Highland Author Wins Mountain Writing Competition
19 Dec 2011 in Highland
Inverness based writer and actor, John Burns (56), has won first prize in the Mountaineering Council of Scotland’s (MC of S) annual writing competition which received entries from across Scotland. John’s feature, Cheating the Reaper, was about a brush with death he experienced when he was struck by an avalanche in the Canadian Rockies.
Reporting on the competition for the MC of S, Jayne Glass said:
In first place, and this year’s Mountain Article prose category winner, was John Burns’ Cheating the Reaper. “A dramatic account of being avalanched whilst ice climbing in the Canadian Rockies”, John’s piece was described as a “solid story”, which was “well told, with vivid and emotive natural imagery”. With a “skilful handling of time (from flashbacks to the present)”, it was a “joy to read”.

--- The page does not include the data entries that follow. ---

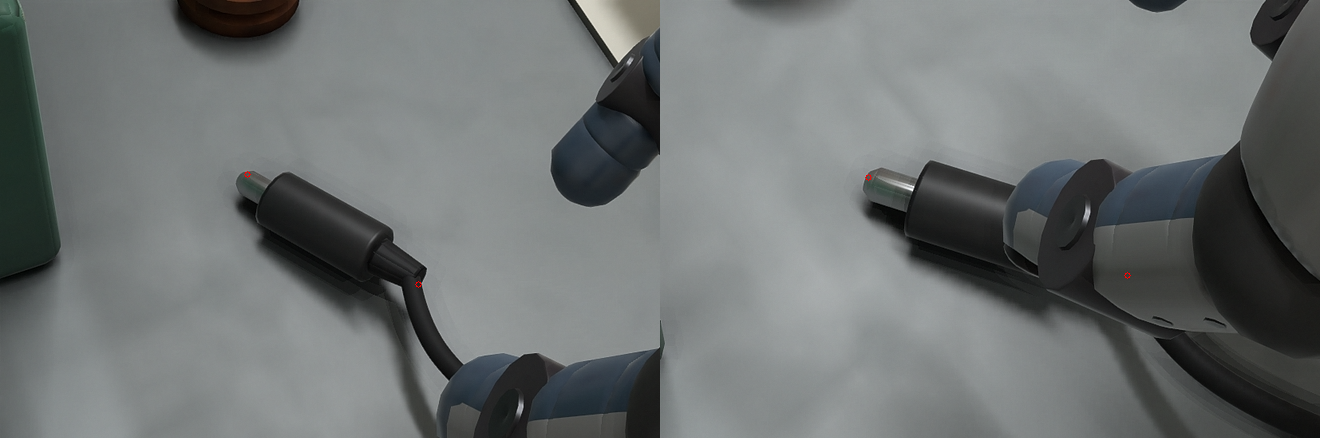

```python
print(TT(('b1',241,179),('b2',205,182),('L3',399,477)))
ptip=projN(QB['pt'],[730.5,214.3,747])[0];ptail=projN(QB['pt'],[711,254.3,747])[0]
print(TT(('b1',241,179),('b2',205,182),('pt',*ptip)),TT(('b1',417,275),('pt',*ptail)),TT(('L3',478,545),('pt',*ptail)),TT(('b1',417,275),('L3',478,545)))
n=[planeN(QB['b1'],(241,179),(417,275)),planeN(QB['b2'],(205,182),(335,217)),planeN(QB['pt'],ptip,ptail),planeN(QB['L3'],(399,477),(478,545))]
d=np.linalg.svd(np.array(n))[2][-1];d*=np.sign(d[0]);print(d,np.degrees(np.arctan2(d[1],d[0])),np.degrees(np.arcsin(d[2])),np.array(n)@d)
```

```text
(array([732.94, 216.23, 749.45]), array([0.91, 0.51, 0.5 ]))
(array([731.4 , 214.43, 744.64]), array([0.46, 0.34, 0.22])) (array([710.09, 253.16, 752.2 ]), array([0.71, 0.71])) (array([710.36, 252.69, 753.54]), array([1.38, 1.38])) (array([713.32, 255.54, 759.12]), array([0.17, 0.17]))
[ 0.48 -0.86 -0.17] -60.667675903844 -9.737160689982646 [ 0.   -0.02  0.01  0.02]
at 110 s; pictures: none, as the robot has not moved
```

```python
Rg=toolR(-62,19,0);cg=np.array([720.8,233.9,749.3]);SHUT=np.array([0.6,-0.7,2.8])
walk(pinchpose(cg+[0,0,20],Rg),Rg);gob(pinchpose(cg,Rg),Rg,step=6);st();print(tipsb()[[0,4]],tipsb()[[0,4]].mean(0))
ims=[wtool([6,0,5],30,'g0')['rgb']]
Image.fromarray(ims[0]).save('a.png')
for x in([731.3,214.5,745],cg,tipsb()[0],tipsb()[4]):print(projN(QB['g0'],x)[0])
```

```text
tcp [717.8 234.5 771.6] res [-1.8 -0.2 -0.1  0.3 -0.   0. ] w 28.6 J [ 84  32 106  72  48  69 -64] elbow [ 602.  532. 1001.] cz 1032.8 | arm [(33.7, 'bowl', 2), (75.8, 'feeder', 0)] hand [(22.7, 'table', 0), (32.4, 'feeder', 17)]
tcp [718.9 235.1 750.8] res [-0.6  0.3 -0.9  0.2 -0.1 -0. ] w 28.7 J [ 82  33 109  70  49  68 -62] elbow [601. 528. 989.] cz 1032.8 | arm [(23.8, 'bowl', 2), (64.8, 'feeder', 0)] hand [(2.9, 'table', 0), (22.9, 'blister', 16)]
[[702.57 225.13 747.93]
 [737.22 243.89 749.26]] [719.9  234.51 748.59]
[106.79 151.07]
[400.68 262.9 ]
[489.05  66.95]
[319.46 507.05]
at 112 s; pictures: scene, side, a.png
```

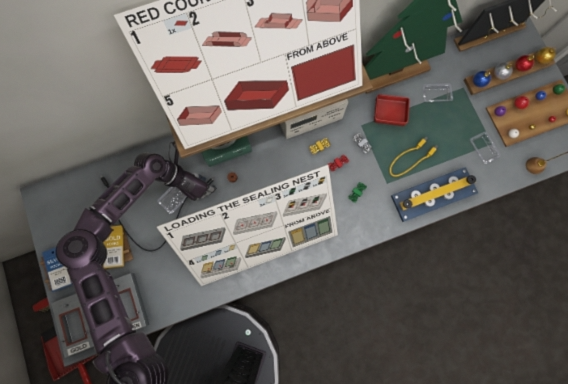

John said, “I was delighted to win the completion, I’ve been writing for some time and had a number of features published but this is the first time I’ve won a competition. Just being placed would have been a real reward for the work I’ve put in to writing but to come first was something I never expected.”
“The avalanche was a really dramatic event in my life and an accident my climbing partner and I were lucky to survive. In mountaineering all the best stories come from near disasters, that’s where the real drama and excitement is in climbing.”
John, who recently took his one man play, A Passion for Evil, about mountaineer and occultist Aleister Crowley to the Lowry in Salford after its successful run in the Edinburgh Fringe, is now writing a book about his mountaineering experiences.
Originally from Merseyside John explains “I moved to the Highlands almost thirty years ago to indulge my passion for its wilderness and to explore its high places. In all those years I picked up a fair few stories about climbing and climbers that I think people will find entertaining and interesting. As well as coming close to death in Canada I’ve tales about descending from Ben Nevis in the dark, yarns from whiskey fuelled nights in Highland bothies and stories about some of the characters I’ve met.”
John was a member of the Cairngorm Mountain Rescue Team for seven years and was also president of the Inverness Mountaineering Club, he is still an active mountaineer.
“Climbs make great stories,” said John, “at the outset you never really know what you are going to encounter but you know you’ll face challenges and perhaps your life will be at stake. It’s that kind of drama that takes people back to the hills again and again and draws them to Scotland’s mountains.”